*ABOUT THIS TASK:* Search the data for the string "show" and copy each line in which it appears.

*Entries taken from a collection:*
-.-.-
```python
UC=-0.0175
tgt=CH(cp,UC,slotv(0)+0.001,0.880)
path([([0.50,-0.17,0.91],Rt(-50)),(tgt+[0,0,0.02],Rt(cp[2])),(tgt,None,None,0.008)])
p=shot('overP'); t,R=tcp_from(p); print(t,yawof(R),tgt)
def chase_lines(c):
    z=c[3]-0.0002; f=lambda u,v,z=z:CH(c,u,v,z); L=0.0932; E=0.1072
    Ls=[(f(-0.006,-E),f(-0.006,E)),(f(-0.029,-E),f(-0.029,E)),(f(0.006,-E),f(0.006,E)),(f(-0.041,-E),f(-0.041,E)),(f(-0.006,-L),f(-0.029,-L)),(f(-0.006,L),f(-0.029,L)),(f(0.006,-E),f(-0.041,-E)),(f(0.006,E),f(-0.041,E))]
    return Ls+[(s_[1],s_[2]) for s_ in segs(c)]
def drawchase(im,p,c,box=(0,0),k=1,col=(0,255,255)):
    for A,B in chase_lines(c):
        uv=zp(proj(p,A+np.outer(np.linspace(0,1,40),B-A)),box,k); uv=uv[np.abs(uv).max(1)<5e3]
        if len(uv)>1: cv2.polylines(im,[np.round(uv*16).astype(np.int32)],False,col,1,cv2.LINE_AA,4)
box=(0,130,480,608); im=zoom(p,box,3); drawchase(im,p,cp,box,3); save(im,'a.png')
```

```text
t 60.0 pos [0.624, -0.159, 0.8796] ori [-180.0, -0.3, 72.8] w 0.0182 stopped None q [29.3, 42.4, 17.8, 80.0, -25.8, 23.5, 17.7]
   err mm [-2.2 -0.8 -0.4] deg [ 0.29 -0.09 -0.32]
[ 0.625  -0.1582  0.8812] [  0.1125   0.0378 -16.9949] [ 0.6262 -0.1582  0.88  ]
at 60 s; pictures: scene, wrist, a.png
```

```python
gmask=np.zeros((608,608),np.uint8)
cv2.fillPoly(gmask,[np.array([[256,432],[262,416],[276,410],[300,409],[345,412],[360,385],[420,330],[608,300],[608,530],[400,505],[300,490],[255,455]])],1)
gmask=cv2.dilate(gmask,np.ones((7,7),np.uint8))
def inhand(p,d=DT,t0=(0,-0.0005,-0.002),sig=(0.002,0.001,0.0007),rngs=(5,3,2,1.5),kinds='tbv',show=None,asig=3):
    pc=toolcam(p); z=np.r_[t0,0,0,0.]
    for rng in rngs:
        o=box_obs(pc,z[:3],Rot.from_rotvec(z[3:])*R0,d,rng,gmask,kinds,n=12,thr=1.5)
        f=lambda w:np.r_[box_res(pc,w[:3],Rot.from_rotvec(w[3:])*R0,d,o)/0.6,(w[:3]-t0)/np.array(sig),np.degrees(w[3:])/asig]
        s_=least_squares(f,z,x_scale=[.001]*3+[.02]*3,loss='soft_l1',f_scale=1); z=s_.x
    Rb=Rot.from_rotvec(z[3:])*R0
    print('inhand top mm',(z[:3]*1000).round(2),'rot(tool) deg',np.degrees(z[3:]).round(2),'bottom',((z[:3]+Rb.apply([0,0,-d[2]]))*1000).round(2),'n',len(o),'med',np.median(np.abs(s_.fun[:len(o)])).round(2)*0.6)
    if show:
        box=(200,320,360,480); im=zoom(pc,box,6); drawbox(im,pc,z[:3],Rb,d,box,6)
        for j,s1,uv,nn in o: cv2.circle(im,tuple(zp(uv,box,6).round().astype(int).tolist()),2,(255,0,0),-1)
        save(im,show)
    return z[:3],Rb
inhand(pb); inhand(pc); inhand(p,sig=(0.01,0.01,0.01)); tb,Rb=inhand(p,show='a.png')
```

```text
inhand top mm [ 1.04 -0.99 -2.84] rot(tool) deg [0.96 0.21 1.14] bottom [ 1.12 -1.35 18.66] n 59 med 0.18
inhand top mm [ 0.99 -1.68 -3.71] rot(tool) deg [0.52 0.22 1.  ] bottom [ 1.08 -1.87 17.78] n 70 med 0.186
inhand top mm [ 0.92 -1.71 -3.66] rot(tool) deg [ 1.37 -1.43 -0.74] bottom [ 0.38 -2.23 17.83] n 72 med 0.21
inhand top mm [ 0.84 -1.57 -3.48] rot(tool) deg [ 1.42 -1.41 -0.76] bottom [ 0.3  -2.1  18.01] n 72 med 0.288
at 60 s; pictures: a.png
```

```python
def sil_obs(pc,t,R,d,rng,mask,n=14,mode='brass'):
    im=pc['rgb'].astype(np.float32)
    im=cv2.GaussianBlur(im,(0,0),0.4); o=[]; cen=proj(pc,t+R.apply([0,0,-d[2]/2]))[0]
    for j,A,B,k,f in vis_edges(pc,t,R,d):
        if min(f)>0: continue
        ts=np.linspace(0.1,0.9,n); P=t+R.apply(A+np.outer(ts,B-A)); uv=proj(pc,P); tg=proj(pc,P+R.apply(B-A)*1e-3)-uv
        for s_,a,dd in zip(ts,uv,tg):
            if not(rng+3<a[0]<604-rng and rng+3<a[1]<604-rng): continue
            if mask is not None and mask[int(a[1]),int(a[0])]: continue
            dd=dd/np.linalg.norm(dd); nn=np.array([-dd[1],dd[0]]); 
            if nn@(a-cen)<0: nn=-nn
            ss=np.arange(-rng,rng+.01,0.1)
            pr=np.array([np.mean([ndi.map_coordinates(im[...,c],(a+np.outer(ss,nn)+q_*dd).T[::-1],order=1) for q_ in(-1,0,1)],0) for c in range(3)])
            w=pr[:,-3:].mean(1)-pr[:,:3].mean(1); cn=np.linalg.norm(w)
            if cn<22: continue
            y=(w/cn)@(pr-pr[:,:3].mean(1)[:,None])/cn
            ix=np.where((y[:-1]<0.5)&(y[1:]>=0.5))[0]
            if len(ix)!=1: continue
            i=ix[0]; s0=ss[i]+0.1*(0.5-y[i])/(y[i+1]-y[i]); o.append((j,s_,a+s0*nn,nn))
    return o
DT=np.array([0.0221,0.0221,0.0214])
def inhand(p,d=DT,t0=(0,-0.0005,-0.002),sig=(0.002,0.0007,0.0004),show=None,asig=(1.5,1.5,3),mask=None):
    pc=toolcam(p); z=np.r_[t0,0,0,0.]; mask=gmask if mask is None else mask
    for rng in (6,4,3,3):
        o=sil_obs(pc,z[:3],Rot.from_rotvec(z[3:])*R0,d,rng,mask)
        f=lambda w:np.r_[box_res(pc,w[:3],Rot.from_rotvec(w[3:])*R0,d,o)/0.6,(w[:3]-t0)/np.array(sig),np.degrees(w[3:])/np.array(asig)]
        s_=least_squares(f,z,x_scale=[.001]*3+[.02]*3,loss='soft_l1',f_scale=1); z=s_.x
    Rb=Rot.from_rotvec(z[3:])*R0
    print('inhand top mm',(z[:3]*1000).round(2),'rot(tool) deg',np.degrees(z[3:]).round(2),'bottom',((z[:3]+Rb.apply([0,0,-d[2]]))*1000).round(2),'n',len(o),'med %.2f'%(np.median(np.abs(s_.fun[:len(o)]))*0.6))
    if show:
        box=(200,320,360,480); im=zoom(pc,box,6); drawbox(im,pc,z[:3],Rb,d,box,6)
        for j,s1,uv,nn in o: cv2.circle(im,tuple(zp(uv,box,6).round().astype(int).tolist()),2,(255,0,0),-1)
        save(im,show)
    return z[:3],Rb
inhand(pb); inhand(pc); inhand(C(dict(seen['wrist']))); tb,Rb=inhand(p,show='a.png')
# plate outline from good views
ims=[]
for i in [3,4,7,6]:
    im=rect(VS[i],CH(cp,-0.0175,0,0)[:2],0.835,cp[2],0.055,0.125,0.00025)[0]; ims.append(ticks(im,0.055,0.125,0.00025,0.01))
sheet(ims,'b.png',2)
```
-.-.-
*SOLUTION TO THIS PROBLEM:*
def inhand(p,d=DT,t0=(0,-0.0005,-0.002),sig=(0.002,0.001,0.0007),rngs=(5,3,2,1.5),kinds='tbv',show=None,asig=3):
    if show:
        save(im,show)
inhand(pb); inhand(pc); inhand(p,sig=(0.01,0.01,0.01)); tb,Rb=inhand(p,show='a.png')
def inhand(p,d=DT,t0=(0,-0.0005,-0.002),sig=(0.002,0.0007,0.0004),show=None,asig=(1.5,1.5,3),mask=None):
    if show:
        save(im,show)
inhand(pb); inhand(pc); inhand(C(dict(seen['wrist']))); tb,Rb=inhand(p,show='a.png')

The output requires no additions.